Her voice. Her first words in years, and they were directed toward me due to her frustration. The truth behind those words kept me up all night. Along with the sound of her voice. I hated the fact that her voice came out when she was angered and hurting. I hated how I was the one who pulled her to that level.

What had I become?

“Maggie,” I whispered around five in the morning. I tapped her shoulder slightly as she lay asleep in bed. “Maggie, wake up.”
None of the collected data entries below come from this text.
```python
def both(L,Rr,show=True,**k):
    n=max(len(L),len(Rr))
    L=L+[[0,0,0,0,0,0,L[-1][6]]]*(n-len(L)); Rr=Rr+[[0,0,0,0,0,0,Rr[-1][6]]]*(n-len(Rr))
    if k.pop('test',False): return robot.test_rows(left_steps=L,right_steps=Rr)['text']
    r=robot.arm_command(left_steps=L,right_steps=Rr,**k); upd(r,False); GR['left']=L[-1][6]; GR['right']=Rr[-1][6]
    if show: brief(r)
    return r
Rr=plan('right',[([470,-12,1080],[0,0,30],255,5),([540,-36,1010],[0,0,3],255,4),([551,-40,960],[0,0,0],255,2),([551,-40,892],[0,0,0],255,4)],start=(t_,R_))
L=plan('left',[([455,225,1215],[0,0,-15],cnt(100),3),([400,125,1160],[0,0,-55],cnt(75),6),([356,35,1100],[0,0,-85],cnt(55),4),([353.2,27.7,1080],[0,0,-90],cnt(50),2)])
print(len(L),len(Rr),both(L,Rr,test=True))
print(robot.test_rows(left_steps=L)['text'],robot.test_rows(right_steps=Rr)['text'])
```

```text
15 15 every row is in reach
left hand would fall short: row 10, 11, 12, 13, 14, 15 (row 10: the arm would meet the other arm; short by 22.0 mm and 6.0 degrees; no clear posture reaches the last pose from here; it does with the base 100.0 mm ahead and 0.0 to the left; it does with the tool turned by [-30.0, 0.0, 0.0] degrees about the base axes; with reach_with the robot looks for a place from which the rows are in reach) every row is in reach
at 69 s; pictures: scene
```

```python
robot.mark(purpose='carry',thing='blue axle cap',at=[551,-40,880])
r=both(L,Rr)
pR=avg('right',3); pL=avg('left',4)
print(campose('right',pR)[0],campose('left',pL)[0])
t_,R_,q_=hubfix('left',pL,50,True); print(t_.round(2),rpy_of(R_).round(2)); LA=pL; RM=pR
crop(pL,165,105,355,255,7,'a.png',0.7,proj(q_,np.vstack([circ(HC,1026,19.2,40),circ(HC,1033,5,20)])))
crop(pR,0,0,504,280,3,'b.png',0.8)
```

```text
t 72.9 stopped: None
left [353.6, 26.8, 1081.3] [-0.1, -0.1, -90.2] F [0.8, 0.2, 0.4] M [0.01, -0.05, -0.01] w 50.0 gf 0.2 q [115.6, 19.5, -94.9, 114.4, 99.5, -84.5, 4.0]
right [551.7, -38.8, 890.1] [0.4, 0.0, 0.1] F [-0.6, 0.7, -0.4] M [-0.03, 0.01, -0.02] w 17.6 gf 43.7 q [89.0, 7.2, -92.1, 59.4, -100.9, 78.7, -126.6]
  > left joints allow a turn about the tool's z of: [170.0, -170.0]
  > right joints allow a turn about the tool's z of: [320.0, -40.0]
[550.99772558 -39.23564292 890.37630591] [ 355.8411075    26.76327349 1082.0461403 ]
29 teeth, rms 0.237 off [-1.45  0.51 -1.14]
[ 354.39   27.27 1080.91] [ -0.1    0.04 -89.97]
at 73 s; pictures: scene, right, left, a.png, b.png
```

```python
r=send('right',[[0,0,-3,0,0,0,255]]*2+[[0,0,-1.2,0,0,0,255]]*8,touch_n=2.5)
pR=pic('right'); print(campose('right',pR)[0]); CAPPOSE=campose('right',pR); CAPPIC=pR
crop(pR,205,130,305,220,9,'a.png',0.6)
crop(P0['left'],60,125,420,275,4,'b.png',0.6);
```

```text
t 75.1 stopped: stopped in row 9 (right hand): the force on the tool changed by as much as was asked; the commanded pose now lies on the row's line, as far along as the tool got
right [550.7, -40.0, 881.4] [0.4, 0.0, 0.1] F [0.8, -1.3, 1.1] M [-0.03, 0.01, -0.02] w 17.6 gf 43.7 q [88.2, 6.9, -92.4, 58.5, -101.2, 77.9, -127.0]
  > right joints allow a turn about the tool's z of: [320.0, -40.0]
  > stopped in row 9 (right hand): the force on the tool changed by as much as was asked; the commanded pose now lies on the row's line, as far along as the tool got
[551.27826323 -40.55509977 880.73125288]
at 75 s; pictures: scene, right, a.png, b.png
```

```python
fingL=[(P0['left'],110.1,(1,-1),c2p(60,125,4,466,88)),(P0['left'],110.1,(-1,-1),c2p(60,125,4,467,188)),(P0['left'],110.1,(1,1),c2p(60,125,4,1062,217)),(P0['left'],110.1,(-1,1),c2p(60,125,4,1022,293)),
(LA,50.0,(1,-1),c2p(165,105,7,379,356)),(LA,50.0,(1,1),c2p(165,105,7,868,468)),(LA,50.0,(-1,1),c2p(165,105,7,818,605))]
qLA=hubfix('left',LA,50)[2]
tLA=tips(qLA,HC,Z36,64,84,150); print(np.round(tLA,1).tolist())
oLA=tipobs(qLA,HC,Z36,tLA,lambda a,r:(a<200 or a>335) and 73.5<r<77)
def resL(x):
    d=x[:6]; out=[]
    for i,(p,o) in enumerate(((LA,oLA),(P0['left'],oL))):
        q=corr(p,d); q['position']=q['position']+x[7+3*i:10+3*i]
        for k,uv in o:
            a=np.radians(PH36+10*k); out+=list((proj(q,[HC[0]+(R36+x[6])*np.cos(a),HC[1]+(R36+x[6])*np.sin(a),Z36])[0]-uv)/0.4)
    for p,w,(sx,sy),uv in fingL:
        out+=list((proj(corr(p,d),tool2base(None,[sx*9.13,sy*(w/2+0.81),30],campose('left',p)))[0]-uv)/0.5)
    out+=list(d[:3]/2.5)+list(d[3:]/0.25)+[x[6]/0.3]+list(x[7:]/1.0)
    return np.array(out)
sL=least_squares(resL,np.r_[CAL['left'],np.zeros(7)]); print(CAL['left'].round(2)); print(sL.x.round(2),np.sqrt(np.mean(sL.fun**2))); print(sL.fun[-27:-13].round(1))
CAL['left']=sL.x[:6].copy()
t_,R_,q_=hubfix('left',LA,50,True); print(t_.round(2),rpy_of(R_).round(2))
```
She stirred for a moment, before yawning and rubbing the sleep from her eyes. She raised an eyebrow, puzzled.

“I know it’s early, but can I show you something?”

She nodded, and I wondered if I’d imagined her sounds earlier that night. She climbed out of bed, and I led her to the back of the cabin, down the dock, where I sat down. She joined me, sitting beside me.

Tilting her head, she narrowed her eyes at me, confused.

“Number sixty-seven on your to-do list. Watch a sunrise or sunset over the water.”

A small sigh escaped her lips, and she looked up at the dark sky that was slowly beginning to wake.

“You toss and turn in your sleep at night,” she said.

“Yeah. I know.”

“Do you wake in sweats, too? Sometimes does it feel like you’re drowning in the water and even though you know it’s not really happening, it feels like you’re there again?”